Мои отношения с новыми известинцами принимали характер азартной игры: я видел, с какой неумолимой последовательностью они выживают из редакции последних русских, с какой расчетливой жестокостью теснят «Иванов». Из рядовых известинцев – не связанных с ними и не танцующих под их дудку, шабес-гоев,- я, кажется, оставался один. И Вася Васильев, прося у меня очередную трешку и поводя при этом замутненным от принятых двухсот граммов взглядом, схватил, как клещами, локоть моей руки и зашептал на ухо:
– Последние мы с тобой: Иван да Василий.
– Ты им не мешаешь,- ответил я.
– Почему?
– Статьи не пишешь. Пьешь вот да слоняешься без дела.
Он долго стоял возле меня, то надвигаясь могучим телом, то отдаляясь, будто я его отталкивал, потом сказал:
– Мешаю и я им. Еще как!
– Да чем же?
– А тем, что существую, что морда у меня славянская. Они, как меня завидят, так и примолкнут. Сидят, как сычи, и ждут, пока удалюсь. Не могут они духа моего терпеть. Тайное замышляют.
Постоял с минуту Василий, глядя куда-то в сторону, и потом, как-то жалостливо сморщив некогда красивое лицо, проговорил:
– А ты, Иван, прости меня. Никакой ты не антисемит. Ты, как и я,- лишний здесь, и, как и все мы, русские, глуповат малость, и… блаженный. Ну, будь!… Только это… пером своим не размахивай. Не любят они… таких-то… кто их зашибить может.

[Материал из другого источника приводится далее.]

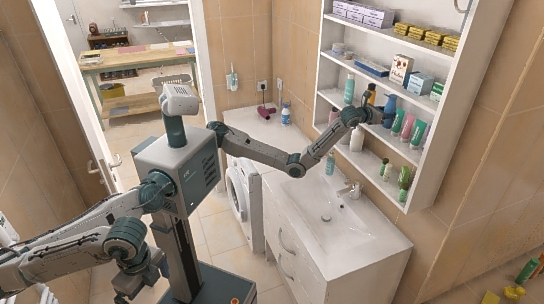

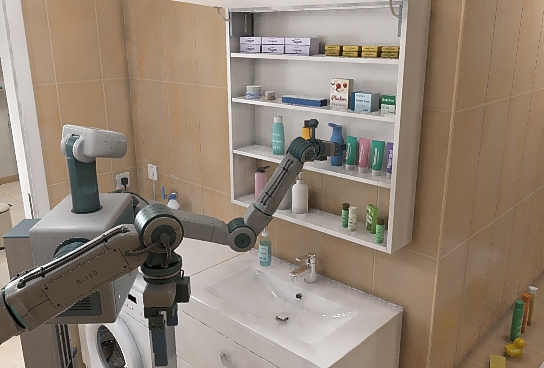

Зашел к своему сослуживцу по «Сталинскому соколу» Когану. Хотелось послушать его философические местечковые сентенции. И на этот раз он принял меня приветливо, но в нотках его голоса я уловил недовольство.
– Ты помнишь, я тебе говорил: не обязательно надо уметь писать. У русских я слышал много пословиц – не скажу, что умных, но… ничего, есть дельные. Ну вот эта: «Слово как воробей, упустишь – не поймаешь».
– Не «упустишь», а «выпустишь».
– «Выпустишь»?… Может быть, но «упустишь» – тоже ничего. В жизни всегда так бывает: упустишь – плохо, не упустишь – хорошо. Ну, если выпустишь – ладно, выпускать тоже не надо. Вот ты выпустил – что из этого вышло? А?… Скажи мне – что?…
– Да что же я выпустил?
– Он еще говорит! Холодильники выпустил – больше ничего. Потом что-нибудь другое выпустишь. Ты такой – я знаю.
– Да как же я их выпустил? Наоборот: теперь их продают по справедливости.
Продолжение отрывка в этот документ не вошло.